Уже тогда эта фраза пронзила нас своей точностью и глубиной. У Димы мы и записали первые в нашей жизни альбомы Бифхарта. За деньги. Дима на дом дисков не давал, чтоб не царапали, и писали в квартире «немецкого дома» где-то на проспекте Кирова, среди которой стояли сказочный по тем временам проигрыватель, кассетная дека и пара сотен фирменных дисков. Нам тогда это казалось вершиной счастья и богатства. Еще один коллекционер, которого мы узнали на «Туче» — Коля сидел дома безвылазно и пластинки давал на день или два. Именно у него были хорошие подборки новой музыки, наверное, лучшие в городе. «Cabaret Voltaire», «Echo & Bunnymen», Нина Хаген, «B-52».

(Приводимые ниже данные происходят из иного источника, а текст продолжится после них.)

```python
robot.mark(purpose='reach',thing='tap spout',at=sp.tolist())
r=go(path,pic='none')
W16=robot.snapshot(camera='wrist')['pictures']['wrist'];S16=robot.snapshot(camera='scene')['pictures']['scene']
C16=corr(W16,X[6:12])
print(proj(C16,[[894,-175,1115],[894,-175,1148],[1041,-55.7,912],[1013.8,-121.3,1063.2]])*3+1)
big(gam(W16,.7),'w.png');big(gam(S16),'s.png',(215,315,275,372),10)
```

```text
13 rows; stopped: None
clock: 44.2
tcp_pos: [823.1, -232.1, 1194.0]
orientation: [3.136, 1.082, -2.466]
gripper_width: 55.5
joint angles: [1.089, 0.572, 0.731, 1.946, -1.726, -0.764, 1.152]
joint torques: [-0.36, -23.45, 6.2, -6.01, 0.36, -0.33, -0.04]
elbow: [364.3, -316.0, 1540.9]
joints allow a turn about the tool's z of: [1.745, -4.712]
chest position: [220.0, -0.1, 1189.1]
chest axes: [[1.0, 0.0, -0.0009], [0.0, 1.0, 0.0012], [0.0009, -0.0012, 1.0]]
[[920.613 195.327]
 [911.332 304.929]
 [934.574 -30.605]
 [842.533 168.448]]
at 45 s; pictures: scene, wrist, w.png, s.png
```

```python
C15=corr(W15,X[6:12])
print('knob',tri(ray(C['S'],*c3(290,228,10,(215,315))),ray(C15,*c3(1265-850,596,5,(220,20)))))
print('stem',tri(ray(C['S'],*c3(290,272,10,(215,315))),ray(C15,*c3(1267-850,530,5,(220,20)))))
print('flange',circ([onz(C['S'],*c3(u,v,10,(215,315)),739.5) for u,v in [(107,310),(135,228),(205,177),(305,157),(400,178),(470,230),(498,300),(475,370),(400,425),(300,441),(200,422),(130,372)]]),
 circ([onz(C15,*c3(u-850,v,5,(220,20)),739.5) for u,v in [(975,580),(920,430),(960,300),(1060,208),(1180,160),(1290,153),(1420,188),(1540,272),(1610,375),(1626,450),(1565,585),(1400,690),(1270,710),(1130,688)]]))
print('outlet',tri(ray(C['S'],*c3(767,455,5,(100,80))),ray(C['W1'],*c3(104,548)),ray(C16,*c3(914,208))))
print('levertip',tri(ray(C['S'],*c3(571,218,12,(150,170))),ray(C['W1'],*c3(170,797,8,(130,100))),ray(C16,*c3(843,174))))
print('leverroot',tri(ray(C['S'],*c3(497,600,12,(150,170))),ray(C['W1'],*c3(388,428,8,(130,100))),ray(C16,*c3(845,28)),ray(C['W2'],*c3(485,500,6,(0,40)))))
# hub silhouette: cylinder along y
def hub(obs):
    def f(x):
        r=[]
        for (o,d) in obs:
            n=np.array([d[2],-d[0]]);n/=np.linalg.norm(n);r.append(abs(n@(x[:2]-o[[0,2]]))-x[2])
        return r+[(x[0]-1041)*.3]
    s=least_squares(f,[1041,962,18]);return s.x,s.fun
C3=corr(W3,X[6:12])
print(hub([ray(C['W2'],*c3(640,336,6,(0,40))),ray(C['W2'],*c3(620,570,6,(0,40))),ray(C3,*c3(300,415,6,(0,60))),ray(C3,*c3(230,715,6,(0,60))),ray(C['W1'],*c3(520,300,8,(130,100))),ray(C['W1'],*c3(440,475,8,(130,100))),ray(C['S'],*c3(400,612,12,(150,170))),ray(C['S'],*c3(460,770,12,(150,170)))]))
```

Но в первый наш визит мы со Стасом взяли на запись второй номер из сотни – «Never mind the bollocks» и сольник Лу Рида, единственный, который был у Коли. «Street hassle», 78 года. Очень правильно с него начинать ознакомление с творчеством Лу. Лучше даже чем с Вельвета. Мы со Стасом отдали за два диска на два дня свои последние деньги — восемь рублей, три за Лу и пять за «Sex pistols» — диски были без обложек. Их берегли не меньше винила. Денег у нас не осталось даже на трамвай, и мы шли пешком по рельсам со Стара-Загоры до Филармонии, счастливые, как никогда, и прижимали к груди заветные пласты. Мы еще не слышали их, но уже понимали, что наш пеший путь — это переход из страны советов в новую жизнь, которая целиком и полностью идет под лихим лозунгом про Sex, drugs, rock’n’roll! Так оно и оказалось. Но это уже совсем другая история, которая начнется позже. Если хотите сейчас, прослушайте вышеуказанный альбом Лу Рида, и подумайте, почему он хочет стать черным.